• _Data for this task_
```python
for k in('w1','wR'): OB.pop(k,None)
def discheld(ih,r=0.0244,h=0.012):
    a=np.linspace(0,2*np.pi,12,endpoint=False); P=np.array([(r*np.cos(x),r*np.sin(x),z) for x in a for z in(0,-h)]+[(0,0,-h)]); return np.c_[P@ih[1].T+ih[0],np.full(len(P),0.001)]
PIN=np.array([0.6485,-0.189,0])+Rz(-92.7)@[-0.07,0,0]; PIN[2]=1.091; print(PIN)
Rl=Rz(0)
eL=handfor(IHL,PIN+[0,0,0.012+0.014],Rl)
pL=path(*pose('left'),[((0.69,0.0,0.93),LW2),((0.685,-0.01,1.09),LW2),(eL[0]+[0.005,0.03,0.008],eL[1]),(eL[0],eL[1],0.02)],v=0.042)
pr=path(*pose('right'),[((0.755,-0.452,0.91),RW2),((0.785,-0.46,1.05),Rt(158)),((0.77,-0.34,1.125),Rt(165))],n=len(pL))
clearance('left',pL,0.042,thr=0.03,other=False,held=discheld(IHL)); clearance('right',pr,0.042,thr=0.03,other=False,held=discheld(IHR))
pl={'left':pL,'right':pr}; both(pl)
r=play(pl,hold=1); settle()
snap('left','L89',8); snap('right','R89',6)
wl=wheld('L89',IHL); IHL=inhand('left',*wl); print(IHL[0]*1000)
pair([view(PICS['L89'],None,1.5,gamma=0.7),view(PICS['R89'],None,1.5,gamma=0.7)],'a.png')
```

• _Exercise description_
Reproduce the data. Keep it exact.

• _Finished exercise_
```python
for k in('w1','wR'): OB.pop(k,None)
def discheld(ih,r=0.0244,h=0.012):
    a=np.linspace(0,2*np.pi,12,endpoint=False); P=np.array([(r*np.cos(x),r*np.sin(x),z) for x in a for z in(0,-h)]+[(0,0,-h)]); return np.c_[P@ih[1].T+ih[0],np.full(len(P),0.001)]
PIN=np.array([0.6485,-0.189,0])+Rz(-92.7)@[-0.07,0,0]; PIN[2]=1.091; print(PIN)
Rl=Rz(0)
eL=handfor(IHL,PIN+[0,0,0.012+0.014],Rl)
pL=path(*pose('left'),[((0.69,0.0,0.93),LW2),((0.685,-0.01,1.09),LW2),(eL[0]+[0.005,0.03,0.008],eL[1]),(eL[0],eL[1],0.02)],v=0.042)
pr=path(*pose('right'),[((0.755,-0.452,0.91),RW2),((0.785,-0.46,1.05),Rt(158)),((0.77,-0.34,1.125),Rt(165))],n=len(pL))
clearance('left',pL,0.042,thr=0.03,other=False,held=discheld(IHL)); clearance('right',pr,0.042,thr=0.03,other=False,held=discheld(IHR))
pl={'left':pL,'right':pr}; both(pl)
r=play(pl,hold=1); settle()
snap('left','L89',8); snap('right','R89',6)
wl=wheld('L89',IHL); IHL=inhand('left',*wl); print(IHL[0]*1000)
pair([view(PICS['L89'],None,1.5,gamma=0.7),view(PICS['R89'],None,1.5,gamma=0.7)],'a.png')
```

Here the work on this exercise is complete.